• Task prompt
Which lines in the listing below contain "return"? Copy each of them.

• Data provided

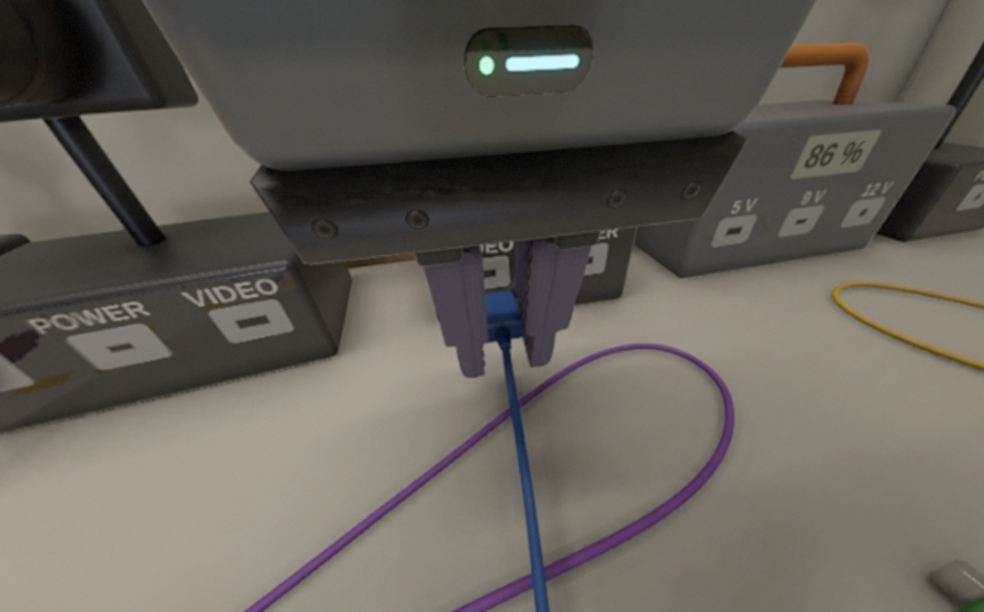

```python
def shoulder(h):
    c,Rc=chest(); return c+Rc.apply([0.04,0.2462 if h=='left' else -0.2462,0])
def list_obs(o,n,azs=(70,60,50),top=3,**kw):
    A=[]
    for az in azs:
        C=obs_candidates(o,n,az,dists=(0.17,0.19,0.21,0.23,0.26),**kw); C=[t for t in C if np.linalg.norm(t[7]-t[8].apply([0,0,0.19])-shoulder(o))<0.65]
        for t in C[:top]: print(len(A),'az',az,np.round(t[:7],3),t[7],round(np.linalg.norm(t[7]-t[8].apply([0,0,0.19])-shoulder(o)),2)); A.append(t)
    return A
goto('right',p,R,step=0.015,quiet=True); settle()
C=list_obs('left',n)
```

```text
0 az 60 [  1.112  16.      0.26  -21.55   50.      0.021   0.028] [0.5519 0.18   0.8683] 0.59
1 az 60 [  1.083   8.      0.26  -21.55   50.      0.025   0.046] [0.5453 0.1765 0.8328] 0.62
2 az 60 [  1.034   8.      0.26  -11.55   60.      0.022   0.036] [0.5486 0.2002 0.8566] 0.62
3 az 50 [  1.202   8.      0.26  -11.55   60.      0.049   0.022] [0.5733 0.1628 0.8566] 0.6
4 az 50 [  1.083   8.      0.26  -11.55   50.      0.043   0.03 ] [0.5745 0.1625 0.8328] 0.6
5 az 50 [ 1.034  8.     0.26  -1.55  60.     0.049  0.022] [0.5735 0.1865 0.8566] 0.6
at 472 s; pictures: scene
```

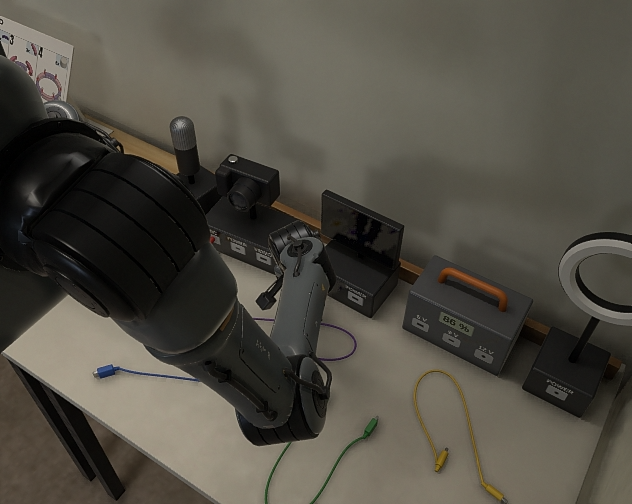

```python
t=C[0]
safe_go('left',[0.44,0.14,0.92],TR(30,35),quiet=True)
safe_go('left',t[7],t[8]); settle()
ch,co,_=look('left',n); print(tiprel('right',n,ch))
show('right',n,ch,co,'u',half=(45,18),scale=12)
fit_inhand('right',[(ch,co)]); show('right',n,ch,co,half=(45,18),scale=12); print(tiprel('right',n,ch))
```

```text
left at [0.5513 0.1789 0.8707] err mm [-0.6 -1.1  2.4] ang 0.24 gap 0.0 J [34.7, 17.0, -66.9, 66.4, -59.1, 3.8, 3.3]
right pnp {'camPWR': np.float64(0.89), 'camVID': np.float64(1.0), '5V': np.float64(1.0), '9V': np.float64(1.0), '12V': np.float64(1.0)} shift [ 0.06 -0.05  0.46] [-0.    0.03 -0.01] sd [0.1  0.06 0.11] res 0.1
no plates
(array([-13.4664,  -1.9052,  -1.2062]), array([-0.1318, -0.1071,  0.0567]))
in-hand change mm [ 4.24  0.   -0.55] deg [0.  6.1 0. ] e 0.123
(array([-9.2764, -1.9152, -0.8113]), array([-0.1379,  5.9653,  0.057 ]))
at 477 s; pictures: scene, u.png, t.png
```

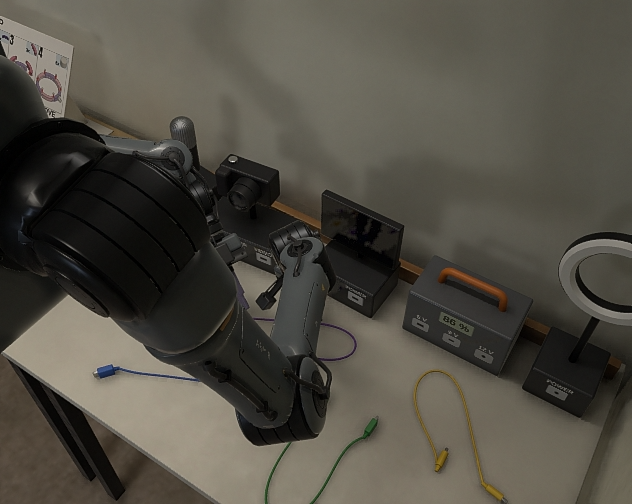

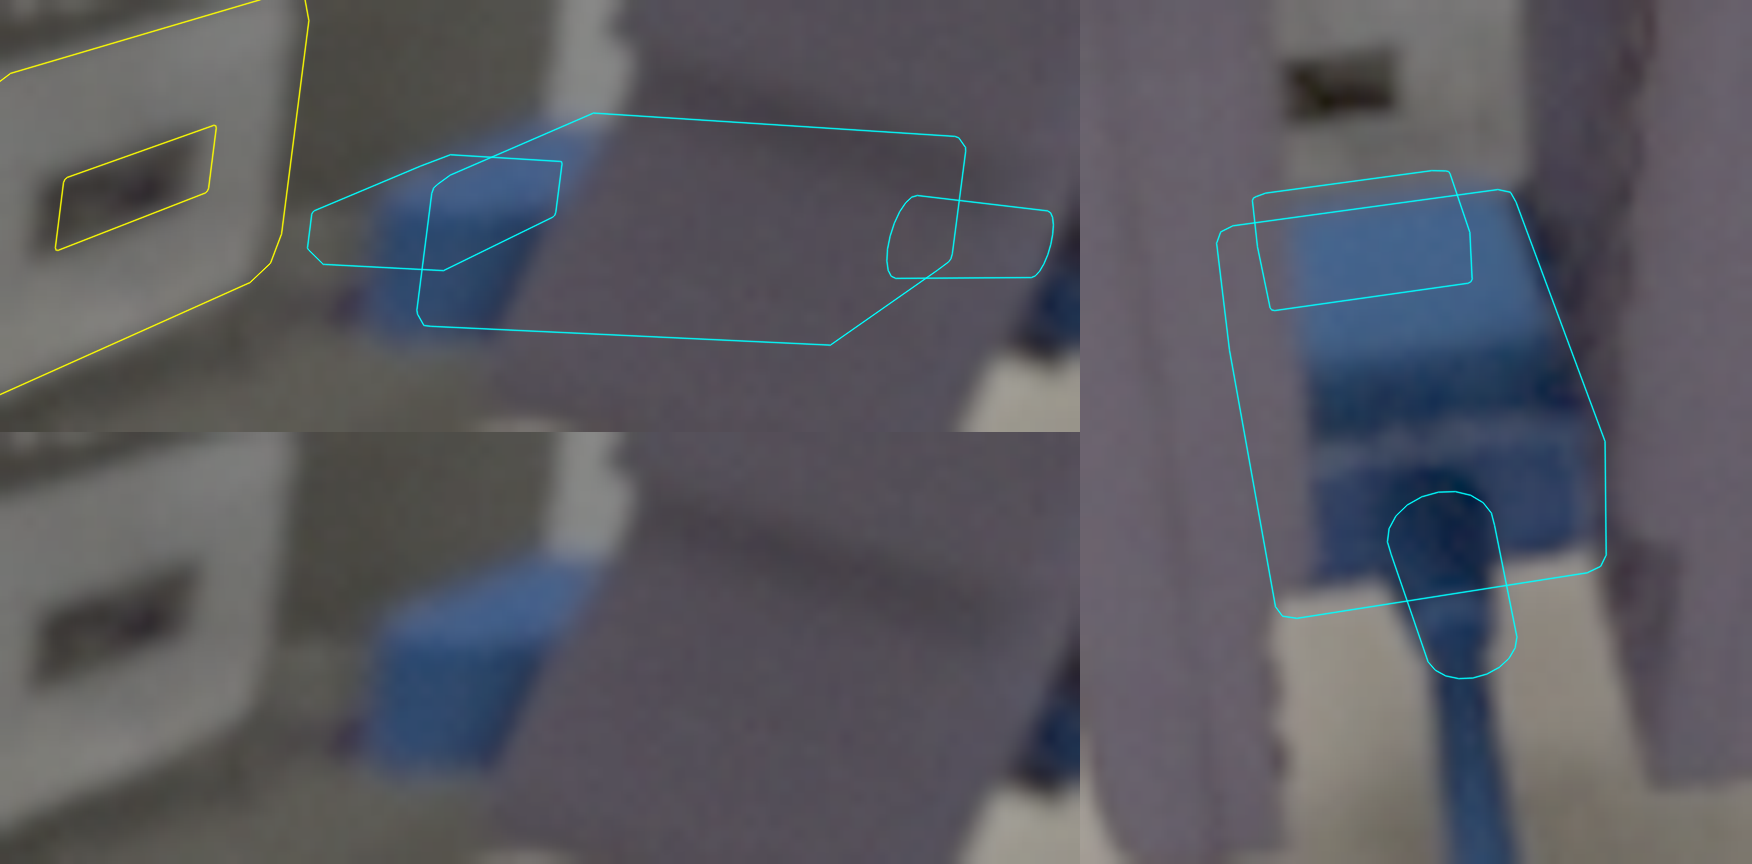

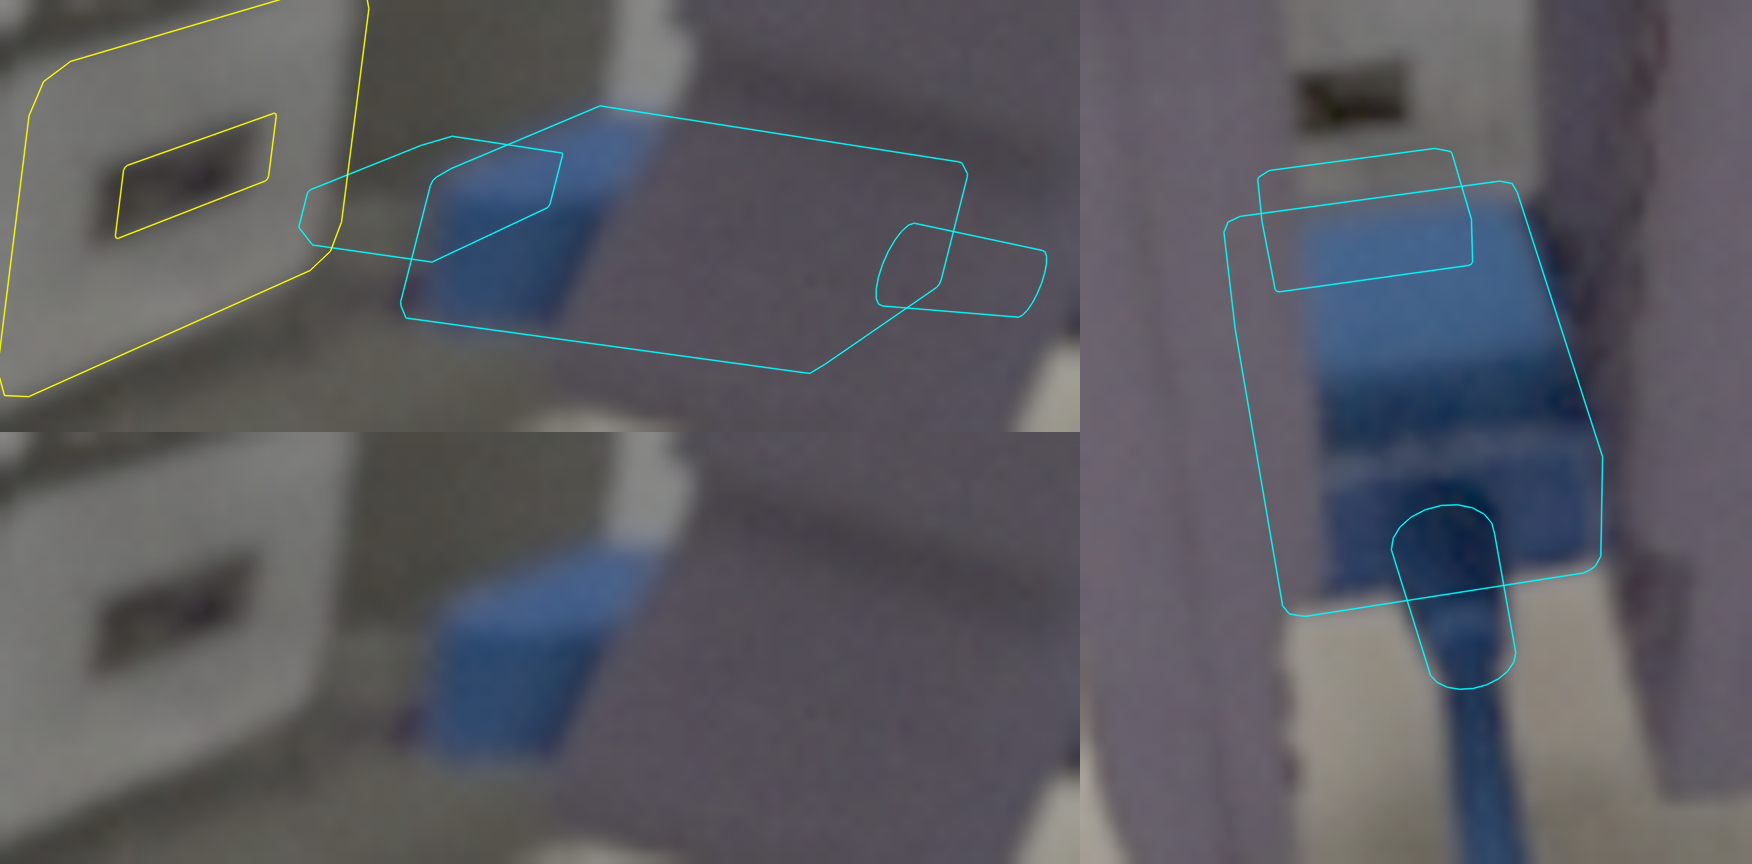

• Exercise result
    c,Rc=chest(); return c+Rc.apply([0.04,0.2462 if h=='left' else -0.2462,0])
    return A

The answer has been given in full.